Anupa (literally, watery tract) is an ancient Indian region roughly corresponds to the areas around ancient Mahishmati city in the present-day Madhya Pradesh. The Vayu Purana mentions a janapada (realm) of Anupa, located on the Vindhyaprishtha (Vindhya plateau). The Nasik cave inscription of Gautami Balashri claims that her son Gautamiputra Satakarni's dominion included Anupa. The Junagarh rock inscription of Rudradaman I mentions Anupa as a part of his kingdom.

==Maharajas of Valkha==

A number of copper-plate grants discovered from this region (Shirpur, Bagh and Manavar in Dhar district) are issued by a family bearing the title, Maharaja.

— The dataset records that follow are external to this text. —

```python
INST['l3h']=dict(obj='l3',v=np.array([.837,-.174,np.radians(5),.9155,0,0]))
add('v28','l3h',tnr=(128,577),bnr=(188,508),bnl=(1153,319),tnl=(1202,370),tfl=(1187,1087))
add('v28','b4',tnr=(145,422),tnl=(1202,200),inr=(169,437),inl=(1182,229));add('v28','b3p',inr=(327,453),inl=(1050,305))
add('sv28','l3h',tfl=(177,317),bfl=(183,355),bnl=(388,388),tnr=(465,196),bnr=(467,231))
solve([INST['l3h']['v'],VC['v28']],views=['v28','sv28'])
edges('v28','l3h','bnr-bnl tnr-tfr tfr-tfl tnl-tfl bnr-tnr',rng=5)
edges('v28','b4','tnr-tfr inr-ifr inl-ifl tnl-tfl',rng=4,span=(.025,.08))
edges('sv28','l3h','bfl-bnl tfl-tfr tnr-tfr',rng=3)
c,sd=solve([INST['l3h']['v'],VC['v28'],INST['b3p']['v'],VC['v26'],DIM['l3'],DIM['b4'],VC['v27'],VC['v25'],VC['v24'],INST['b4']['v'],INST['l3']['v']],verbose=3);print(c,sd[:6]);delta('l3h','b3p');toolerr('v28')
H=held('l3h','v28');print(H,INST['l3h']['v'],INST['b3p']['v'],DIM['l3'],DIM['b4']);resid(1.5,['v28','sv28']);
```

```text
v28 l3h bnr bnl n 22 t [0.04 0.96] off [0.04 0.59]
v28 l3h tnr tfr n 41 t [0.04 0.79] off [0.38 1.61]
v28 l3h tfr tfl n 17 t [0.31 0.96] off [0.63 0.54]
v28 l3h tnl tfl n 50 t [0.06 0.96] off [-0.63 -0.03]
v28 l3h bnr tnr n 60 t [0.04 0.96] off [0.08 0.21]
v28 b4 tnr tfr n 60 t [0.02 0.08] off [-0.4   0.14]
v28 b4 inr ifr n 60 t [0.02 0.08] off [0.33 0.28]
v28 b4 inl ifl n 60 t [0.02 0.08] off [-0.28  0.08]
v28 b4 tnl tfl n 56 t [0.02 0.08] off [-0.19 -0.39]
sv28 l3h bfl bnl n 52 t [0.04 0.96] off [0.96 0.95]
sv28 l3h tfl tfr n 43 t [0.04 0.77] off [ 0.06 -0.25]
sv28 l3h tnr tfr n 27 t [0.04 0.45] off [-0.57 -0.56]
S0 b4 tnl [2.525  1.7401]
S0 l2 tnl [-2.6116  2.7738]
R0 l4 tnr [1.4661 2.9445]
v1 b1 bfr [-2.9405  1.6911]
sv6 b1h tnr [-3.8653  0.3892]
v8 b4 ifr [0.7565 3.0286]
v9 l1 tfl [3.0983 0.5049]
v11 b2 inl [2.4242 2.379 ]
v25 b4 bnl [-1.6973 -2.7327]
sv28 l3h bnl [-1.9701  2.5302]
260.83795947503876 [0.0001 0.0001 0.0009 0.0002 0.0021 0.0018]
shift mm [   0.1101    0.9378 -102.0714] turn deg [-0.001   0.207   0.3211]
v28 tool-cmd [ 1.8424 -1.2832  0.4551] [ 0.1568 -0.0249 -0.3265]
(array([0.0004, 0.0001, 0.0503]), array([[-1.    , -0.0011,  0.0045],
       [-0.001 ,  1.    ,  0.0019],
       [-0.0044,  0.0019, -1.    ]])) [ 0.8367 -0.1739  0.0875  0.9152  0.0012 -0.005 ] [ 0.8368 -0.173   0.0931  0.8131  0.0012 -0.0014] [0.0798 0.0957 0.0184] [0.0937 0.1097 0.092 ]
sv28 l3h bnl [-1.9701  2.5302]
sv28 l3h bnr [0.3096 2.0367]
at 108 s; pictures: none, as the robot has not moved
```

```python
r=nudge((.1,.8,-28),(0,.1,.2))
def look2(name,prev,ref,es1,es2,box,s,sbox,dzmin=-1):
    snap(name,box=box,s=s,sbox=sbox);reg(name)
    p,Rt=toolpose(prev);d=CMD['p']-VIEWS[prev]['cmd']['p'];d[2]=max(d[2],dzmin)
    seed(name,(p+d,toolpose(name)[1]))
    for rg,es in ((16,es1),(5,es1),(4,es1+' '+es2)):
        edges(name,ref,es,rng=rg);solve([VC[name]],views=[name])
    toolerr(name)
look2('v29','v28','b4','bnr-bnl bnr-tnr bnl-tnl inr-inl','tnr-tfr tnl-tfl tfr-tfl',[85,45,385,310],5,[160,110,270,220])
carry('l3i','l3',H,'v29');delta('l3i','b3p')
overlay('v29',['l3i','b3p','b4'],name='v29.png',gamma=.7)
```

They recognized the suzerainty of certain emperors bearing the title, Paramabhattaraka (most probably the Imperial Guptas. The names of the rulers of this family are Bhulunda, Svamidasa and Rudradasa. These three rulers ruled from their capital, Valkha, which is not yet identified. All of their copper-plate grants are dated in an unspecified era.

==Subandhu of Mahishmati==
Two copperplate grants found from Barwani and the Bagh Caves are issued by a ruler, Subandhu, whose capital was Mahishmati. The Badwani plate is dated in the year 167 of an unspecified era.